老謝好一會纔算是被陳煬給勸走,走的時候背挺得筆直。
他走後,陳煬和我同時嘆了口氣,不約而同的搖了搖頭後沒人開口去聊老謝的事情。
孫邈見也沒什麼事情就要送我先回去,我這才終於遲遲的想到孫邈說起陳洺生氣的事情,等上了車,才終於有些擔憂的開口:“陳洺突然之間氣啥啊?”

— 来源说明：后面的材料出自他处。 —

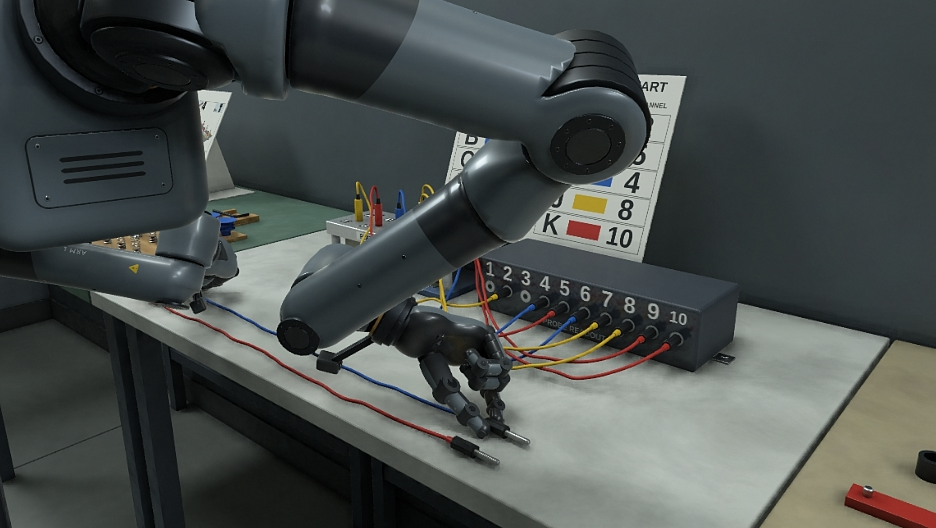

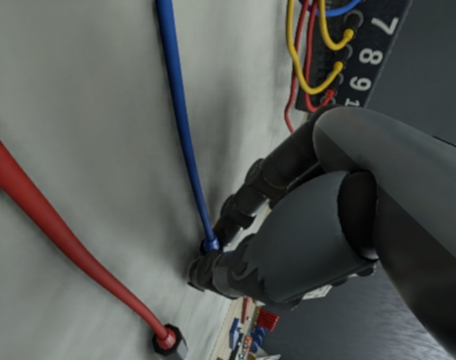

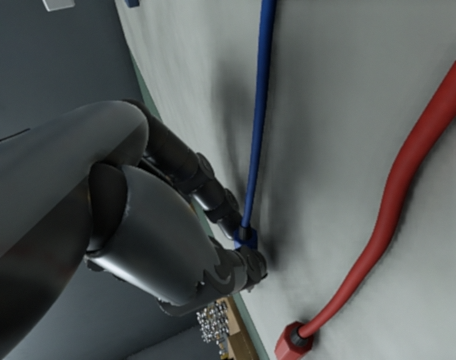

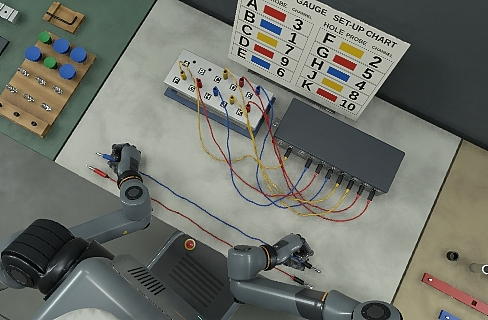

孫邈苦笑着搖了搖頭:“你直接問指揮不就得了,問我幹啥。”
我抿了下嘴:“難道是因爲我偷偷摸摸跟陳煬跑出來才生氣的?”
聞言孫邈收起了跟我談笑的臉,語氣也嚴肅了下來:“何默,現在的狀況亂着呢,雖然你跟着陳煬,可得明白,人家是經歷過多少腥風血雨的人了,瞅着再慌張失措的時候腦袋裡都是有個譜的,知道自己該怎麼去做,更何況人家手下還有一整個隊伍在護着,你說你懷着孕,跟在她屁股後面往外竄,指揮整天最擔心的就是這個,你今天倒好,直接被指揮抓了個現行,能不生氣麼?”
“他怎麼可能會知道的??”我問、
“你以爲...那些街道上的監控都是擺設麼??”
回到家裡,爸媽他們都不知道發生了什麼,只以爲我出門那麼久纔回來,簡單說了兩句就沒再繼續念下去,我喝了碗外婆燉的湯就回去屋子裡躺着,心裡七上八下的等着陳洺啥時候回來,我好隨時聽着動靜準備負荊請罪。
這一等...就是整整一個禮拜沒有見到陳洺。
我還是會跟陳煬時不時的出去看情況,但都是坐在車裡絕對不下去,吃了上回的虧她也不可能會下車去自找麻煩,想必鎖天也是許久沒回家了,不然陳煬也不會那麼堅持每天都得過來看一趟。
後來我問起了老謝的事情,陳煬支支吾吾了半天才開口:“鎖天都沒見到呢...怎麼幫啊,我也正不好意思呢,人家求了這麼點事情,這都一個禮拜了我還沒開口幫他問,回頭老謝來找我,我都不知道該怎麼去面對他。”